The Zero Trust security model is designed to encompass the expanding boundaries of an organization’s network. Rooted in the principle of “never trust, always verify,” it grants controlled access to authorized users and devices only on the basis of whether each can strictly authenticate their identity in order to be granted the privilege.

Above that, Zero Trust requires that user and device access privilege be continuously verified even after authentication. Privileged access to the organization’s resources is limited to only those resources that the user and device absolutely need to perform their function. A user is not entitled to unrestricted access privileges, and the same goes for the device.  

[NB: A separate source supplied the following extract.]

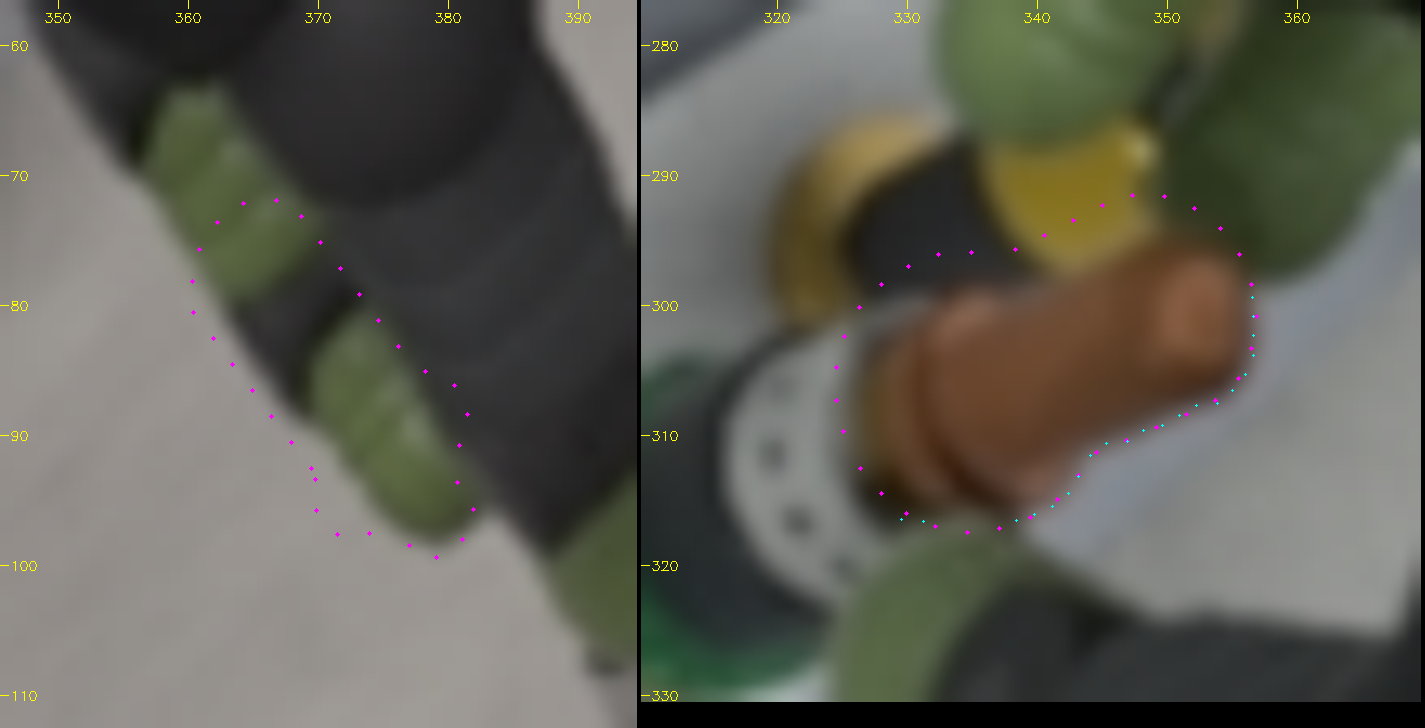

For these reasons, the identity awareness and application layer (Layer 7) control of every user and device becomes one of many critical factors in perpetuating the Zero Trust security model.

 

The Challenge Behind Implementing Zero Trust for IoT Devices

I’ve alluded to users and their IT devices in relation to Zero Trust. Now let’s talk about IoT devices in a similar yet somewhat divergent context. When it comes to unmanaged IoT devices tethered to an organization’s network, most enterprises find it difficult to adhere to standard Zero Trust principles. Why is this?

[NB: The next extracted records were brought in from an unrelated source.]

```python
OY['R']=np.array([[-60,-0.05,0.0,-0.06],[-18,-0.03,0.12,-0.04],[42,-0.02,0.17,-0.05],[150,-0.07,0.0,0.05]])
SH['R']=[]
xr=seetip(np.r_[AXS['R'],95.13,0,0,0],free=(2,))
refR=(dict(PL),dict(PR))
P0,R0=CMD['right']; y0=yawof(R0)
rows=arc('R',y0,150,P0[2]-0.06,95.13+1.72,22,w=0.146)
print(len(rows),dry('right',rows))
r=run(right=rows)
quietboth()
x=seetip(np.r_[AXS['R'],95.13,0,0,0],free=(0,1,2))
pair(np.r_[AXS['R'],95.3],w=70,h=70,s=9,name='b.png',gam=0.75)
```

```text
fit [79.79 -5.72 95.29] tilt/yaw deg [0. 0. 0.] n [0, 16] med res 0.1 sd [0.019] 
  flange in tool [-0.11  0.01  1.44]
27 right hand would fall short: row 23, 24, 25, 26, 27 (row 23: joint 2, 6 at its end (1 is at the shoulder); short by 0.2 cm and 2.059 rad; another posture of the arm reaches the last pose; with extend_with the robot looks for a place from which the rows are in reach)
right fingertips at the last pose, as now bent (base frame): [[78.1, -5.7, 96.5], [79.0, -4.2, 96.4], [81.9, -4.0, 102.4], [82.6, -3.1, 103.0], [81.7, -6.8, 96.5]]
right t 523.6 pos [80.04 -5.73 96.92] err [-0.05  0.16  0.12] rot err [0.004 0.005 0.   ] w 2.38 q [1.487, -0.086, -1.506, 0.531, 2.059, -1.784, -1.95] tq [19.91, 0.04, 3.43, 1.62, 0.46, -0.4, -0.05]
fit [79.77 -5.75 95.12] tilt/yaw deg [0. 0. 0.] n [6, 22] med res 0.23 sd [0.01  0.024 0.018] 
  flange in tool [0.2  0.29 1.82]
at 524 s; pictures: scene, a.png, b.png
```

This is because, unlike users and their standard IT devices, IoT devices create a massive visibility challenge. As IoT picks up steam, for most enterprises undertaking IoT deployments, obtaining identity awareness of every such device connecting itself to the network is a problem. One of the main reasons for this is that most IoT devices don't support traditional enterprise authentication and authorization processes such as 802.1X or Single-Sign-On. 

Approaches based on device fingerprinting don’t work for IoT devices because of the sheer variety in operating protocols and standards. Besides, IoT devices are rarely assigned a unique hardware identifier (unlike IT devices) as a result of being manufactured in batches. Given this, most of these devices remain undiscovered and unaccounted for in an IT team’s device inventory. 

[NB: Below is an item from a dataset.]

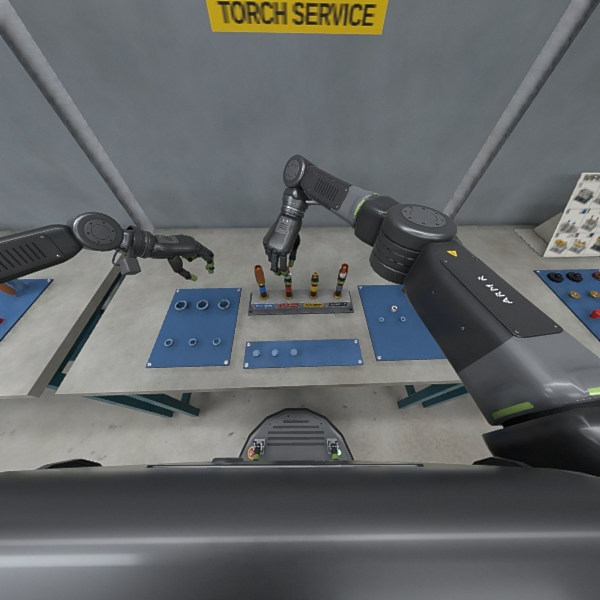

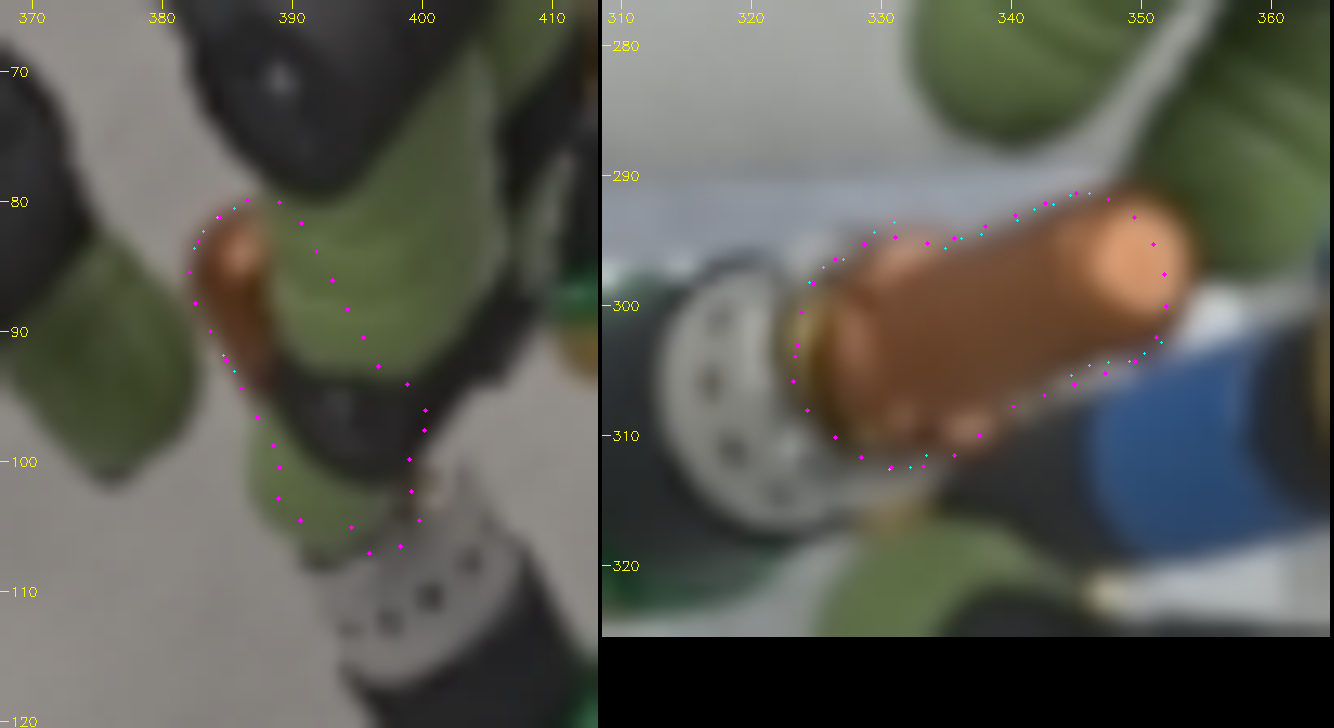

Since IoT devices are ultimately designed to connect to the wireless network, once connected, they roam and remain interspersed alongside IT devices, freely enjoying unfettered network access while remaining out of sight of vulnerability scans. As a result, these devices reduce risk levels to the lowest common denominator and greatly widen the threat surface, making the network gravely susceptible to lateral exploits.

 

Implementing Zero Trust for IoT Environments With Palo Alto Networks IoT Security

Palo Alto Networks IoT Security brings IoT devices into the fold of a Zero Trust security model by implementing four best practices that minimize IoT security risks and keep your network safe from cyber attacks. The cloud-delivered security service can be enabled on any of our Next Generation Firewalls for current customers, or delivered as a complete solution for non-Palo Alto Networks customers.

 

1. Our IoT Security makes enhanced visibility the foundation of your Zero Trust strategy for IoT security.

You can’t secure what you can’t see.To extend the principles of Zero Trust, it is important to first go beyond users and standard IT devices to include all unmanaged IoT devices in the network. Our agentless IoT security solution bypasses standard signature-based approaches to discover every connected IoT device in the network, including the never-seen-before ones that IT teams are unaware of.

Our IoT Security accurately matches each device’s IP address with its type, vendor and model to surface a bundle of additional essential device attributes that completely profile the device. Accurate and granular device classification is a necessary prerequisite to differentiating unmanaged IoT devices from managed IT assets. Doing that enables enforcement of Zero Trust-driven security policies that only allow approved traffic in your IoT environment.

 

2. Our IoT Security continuously audits and validates devices against behavior anomalies and risk scores.

A core principle behind Zero Trust is that no devices – whether identified inside or outside the network – should be granted access to other devices and applications until assessed for risk and approved within the set parameters of normal behavior.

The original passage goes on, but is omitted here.